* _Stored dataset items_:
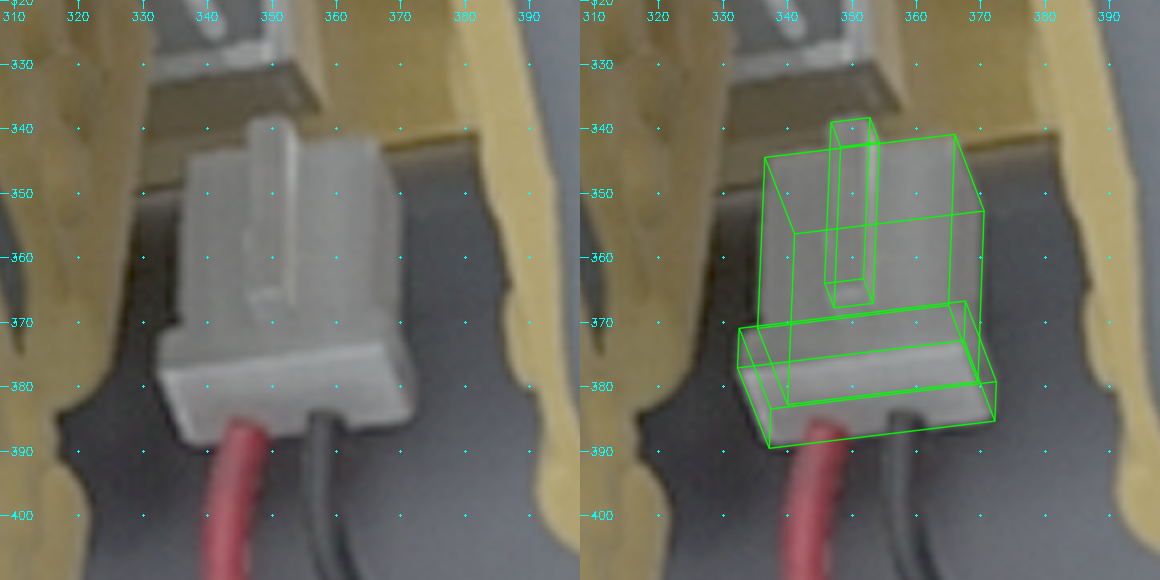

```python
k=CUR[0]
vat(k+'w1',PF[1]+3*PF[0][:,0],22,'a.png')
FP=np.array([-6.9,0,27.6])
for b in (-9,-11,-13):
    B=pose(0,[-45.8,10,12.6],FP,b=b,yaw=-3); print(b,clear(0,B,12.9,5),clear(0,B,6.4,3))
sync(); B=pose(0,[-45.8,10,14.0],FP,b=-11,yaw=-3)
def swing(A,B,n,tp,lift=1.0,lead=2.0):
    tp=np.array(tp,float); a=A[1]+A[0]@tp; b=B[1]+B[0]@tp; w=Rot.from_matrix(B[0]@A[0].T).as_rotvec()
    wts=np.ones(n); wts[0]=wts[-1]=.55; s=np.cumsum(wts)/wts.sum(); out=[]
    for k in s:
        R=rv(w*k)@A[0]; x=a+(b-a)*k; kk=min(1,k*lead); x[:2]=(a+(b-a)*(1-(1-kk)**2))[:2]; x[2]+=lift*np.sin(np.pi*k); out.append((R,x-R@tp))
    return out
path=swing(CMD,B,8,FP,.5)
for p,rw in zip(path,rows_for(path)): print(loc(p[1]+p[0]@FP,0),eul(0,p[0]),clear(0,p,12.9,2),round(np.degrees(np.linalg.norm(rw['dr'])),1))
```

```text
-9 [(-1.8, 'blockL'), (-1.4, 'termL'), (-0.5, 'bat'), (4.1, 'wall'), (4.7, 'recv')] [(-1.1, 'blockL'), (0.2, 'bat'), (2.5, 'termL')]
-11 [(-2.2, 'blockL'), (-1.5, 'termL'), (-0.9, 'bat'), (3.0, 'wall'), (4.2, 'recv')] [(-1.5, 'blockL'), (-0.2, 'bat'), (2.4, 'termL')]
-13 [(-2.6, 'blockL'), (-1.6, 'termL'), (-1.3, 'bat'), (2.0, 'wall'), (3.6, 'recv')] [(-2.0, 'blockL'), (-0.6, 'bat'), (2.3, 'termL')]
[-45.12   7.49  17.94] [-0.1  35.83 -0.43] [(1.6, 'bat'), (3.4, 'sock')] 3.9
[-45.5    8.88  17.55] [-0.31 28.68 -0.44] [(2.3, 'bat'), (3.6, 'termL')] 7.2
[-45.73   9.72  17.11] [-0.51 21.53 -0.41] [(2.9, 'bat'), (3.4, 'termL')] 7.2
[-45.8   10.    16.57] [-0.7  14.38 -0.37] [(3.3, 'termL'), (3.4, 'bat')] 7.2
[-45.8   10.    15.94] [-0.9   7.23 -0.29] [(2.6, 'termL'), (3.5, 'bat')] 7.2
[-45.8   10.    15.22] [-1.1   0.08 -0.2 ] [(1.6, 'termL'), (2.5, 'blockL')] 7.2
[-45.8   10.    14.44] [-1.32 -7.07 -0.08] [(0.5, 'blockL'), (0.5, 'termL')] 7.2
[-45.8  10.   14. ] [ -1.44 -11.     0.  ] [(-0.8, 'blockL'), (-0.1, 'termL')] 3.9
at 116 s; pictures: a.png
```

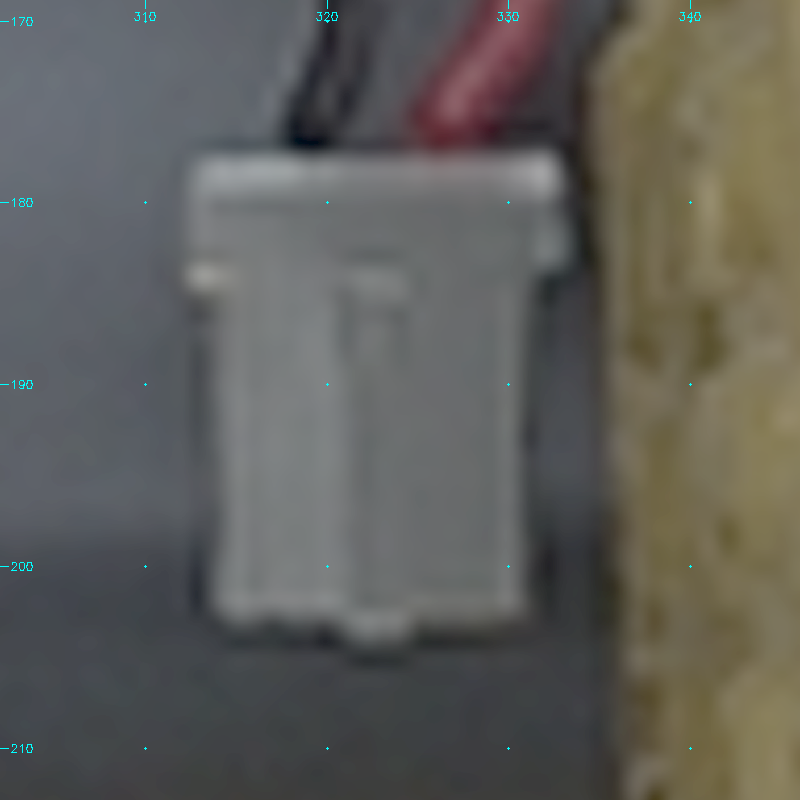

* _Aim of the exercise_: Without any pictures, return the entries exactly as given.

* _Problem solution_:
```python
k=CUR[0]
vat(k+'w1',PF[1]+3*PF[0][:,0],22,'a.png')
FP=np.array([-6.9,0,27.6])
for b in (-9,-11,-13):
    B=pose(0,[-45.8,10,12.6],FP,b=b,yaw=-3); print(b,clear(0,B,12.9,5),clear(0,B,6.4,3))
sync(); B=pose(0,[-45.8,10,14.0],FP,b=-11,yaw=-3)
def swing(A,B,n,tp,lift=1.0,lead=2.0):
    tp=np.array(tp,float); a=A[1]+A[0]@tp; b=B[1]+B[0]@tp; w=Rot.from_matrix(B[0]@A[0].T).as_rotvec()
    wts=np.ones(n); wts[0]=wts[-1]=.55; s=np.cumsum(wts)/wts.sum(); out=[]
    for k in s:
        R=rv(w*k)@A[0]; x=a+(b-a)*k; kk=min(1,k*lead); x[:2]=(a+(b-a)*(1-(1-kk)**2))[:2]; x[2]+=lift*np.sin(np.pi*k); out.append((R,x-R@tp))
    return out
path=swing(CMD,B,8,FP,.5)
for p,rw in zip(path,rows_for(path)): print(loc(p[1]+p[0]@FP,0),eul(0,p[0]),clear(0,p,12.9,2),round(np.degrees(np.linalg.norm(rw['dr'])),1))
```

```text
-9 [(-1.8, 'blockL'), (-1.4, 'termL'), (-0.5, 'bat'), (4.1, 'wall'), (4.7, 'recv')] [(-1.1, 'blockL'), (0.2, 'bat'), (2.5, 'termL')]
-11 [(-2.2, 'blockL'), (-1.5, 'termL'), (-0.9, 'bat'), (3.0, 'wall'), (4.2, 'recv')] [(-1.5, 'blockL'), (-0.2, 'bat'), (2.4, 'termL')]
-13 [(-2.6, 'blockL'), (-1.6, 'termL'), (-1.3, 'bat'), (2.0, 'wall'), (3.6, 'recv')] [(-2.0, 'blockL'), (-0.6, 'bat'), (2.3, 'termL')]
[-45.12   7.49  17.94] [-0.1  35.83 -0.43] [(1.6, 'bat'), (3.4, 'sock')] 3.9
[-45.5    8.88  17.55] [-0.31 28.68 -0.44] [(2.3, 'bat'), (3.6, 'termL')] 7.2
[-45.73   9.72  17.11] [-0.51 21.53 -0.41] [(2.9, 'bat'), (3.4, 'termL')] 7.2
[-45.8   10.    16.57] [-0.7  14.38 -0.37] [(3.3, 'termL'), (3.4, 'bat')] 7.2
[-45.8   10.    15.94] [-0.9   7.23 -0.29] [(2.6, 'termL'), (3.5, 'bat')] 7.2
[-45.8   10.    15.22] [-1.1   0.08 -0.2 ] [(1.6, 'termL'), (2.5, 'blockL')] 7.2
[-45.8   10.    14.44] [-1.32 -7.07 -0.08] [(0.5, 'blockL'), (0.5, 'termL')] 7.2
[-45.8  10.   14. ] [ -1.44 -11.     0.  ] [(-0.8, 'blockL'), (-0.1, 'termL')] 3.9
at 116 s; pictures: a.png
```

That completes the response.